Common Mistakes to Avoid
- Using the wrong units. Always double-check that your concentration and volume units match what you selected in the dropdowns.
- Confusing mass concentration with copy number. Two samples with the same mass concentration can have vastly different copy numbers if their fragment lengths differ.
- Applying the formula to single-stranded DNA. The molecular weight per base pair is different for ssDNA, and the result will be incorrect.
- Ignoring dilution factors. If your sample is diluted before measurement, account for that dilution in your volume input.
Practical Use Cases
- qPCR standard curve preparation: Calculate exact copy numbers for serial dilutions of a known amplicon.
- Viral load quantification: Determine the number of viral genome copies in a patient sample.
- Plasmid copy number determination: Estimate how many plasmid copies are present per cell or per volume of culture.
- Library quantification for NGS: Calculate the number of molecules in a sequencing library for optimal cluster density.
- Gene synthesis and cloning: Verify the amount of DNA needed for ligation or transformation reactions.
FAQ
What is Avogadro's number and why is it used?

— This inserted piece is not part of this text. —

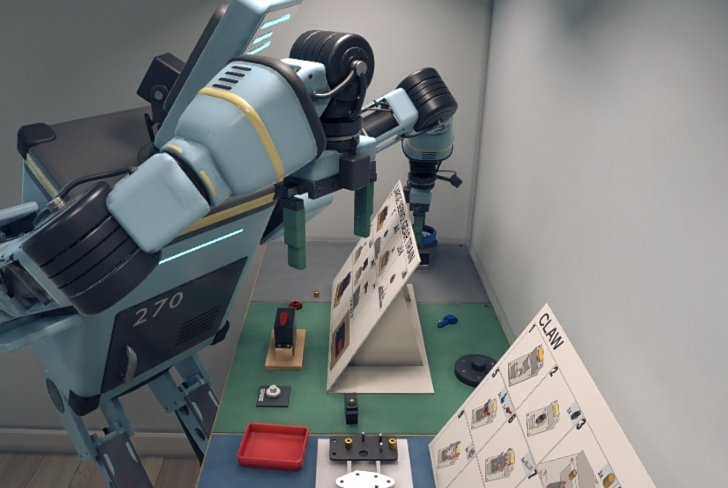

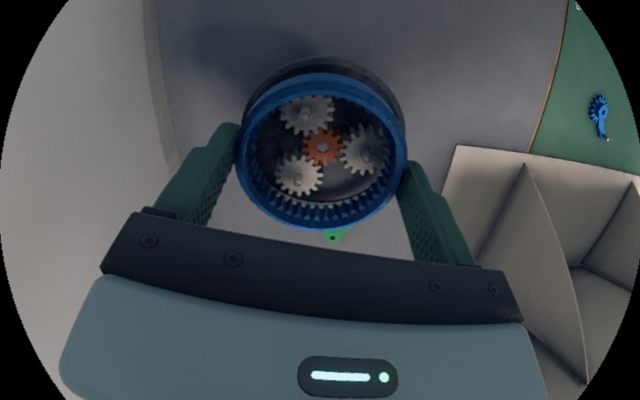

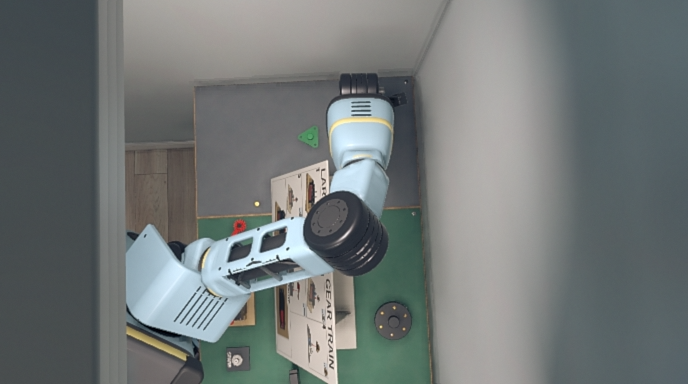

Avogadro's number (6.022 × 10²³) is the number of molecules in one mole of a substance. It converts the mass of DNA (in grams) into the number of molecules, because the formula first calculates how many moles of DNA you have based on its molecular weight.
Can I use this calculator for single-stranded DNA?
No. The formula assumes double-stranded DNA with an average molecular weight of 660 g/mol per base pair. For single-stranded DNA, the molecular weight is approximately 330 g/mol per base, and the result would be off by a factor of about 2.
Why does fragment length affect copy number?
Longer DNA fragments have a higher molecular weight. For the same mass concentration, a longer fragment means fewer molecules are present. This is why knowing your fragment length is essential for accurate copy number calculation.
What if my DNA is circular (e.g., a plasmid)?
The calculation works the same way for circular DNA. Use the total length of the plasmid in base pairs as your fragment length. The formula does not distinguish between linear and circular DNA.
How accurate is this calculation?
Accuracy depends entirely on the quality of your input measurements. If your concentration is measured by spectrophotometry (e.g., NanoDrop), expect some variability. For higher accuracy, use fluorometric methods (e.g., Qubit) and ensure your DNA is pure and intact.